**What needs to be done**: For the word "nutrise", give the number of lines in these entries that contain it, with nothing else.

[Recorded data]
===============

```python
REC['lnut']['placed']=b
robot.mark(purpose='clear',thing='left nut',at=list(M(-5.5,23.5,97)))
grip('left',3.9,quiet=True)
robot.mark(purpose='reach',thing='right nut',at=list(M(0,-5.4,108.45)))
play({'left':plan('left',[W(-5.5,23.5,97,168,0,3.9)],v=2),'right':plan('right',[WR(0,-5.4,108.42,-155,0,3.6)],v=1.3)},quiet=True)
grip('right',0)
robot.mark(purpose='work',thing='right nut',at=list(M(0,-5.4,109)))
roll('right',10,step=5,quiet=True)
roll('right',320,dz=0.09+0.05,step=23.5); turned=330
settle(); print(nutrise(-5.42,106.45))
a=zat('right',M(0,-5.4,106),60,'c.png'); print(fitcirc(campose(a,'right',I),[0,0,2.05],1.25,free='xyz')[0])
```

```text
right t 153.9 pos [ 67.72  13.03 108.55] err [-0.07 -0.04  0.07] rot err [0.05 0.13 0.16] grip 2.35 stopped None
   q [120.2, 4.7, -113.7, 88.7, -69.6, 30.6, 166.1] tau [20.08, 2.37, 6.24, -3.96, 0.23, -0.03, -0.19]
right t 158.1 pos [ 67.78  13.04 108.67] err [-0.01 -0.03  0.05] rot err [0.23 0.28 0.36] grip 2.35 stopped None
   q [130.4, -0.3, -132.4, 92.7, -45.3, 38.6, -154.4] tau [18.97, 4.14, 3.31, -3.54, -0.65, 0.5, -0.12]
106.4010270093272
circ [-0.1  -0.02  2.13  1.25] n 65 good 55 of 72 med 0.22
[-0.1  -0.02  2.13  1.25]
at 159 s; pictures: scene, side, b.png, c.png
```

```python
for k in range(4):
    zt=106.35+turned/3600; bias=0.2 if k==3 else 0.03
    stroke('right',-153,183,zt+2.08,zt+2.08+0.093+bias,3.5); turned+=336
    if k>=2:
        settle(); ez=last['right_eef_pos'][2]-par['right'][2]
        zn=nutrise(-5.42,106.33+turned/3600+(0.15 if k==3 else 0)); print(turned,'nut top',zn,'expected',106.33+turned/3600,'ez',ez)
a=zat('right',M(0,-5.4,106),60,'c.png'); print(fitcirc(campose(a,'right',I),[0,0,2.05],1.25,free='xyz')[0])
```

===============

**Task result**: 2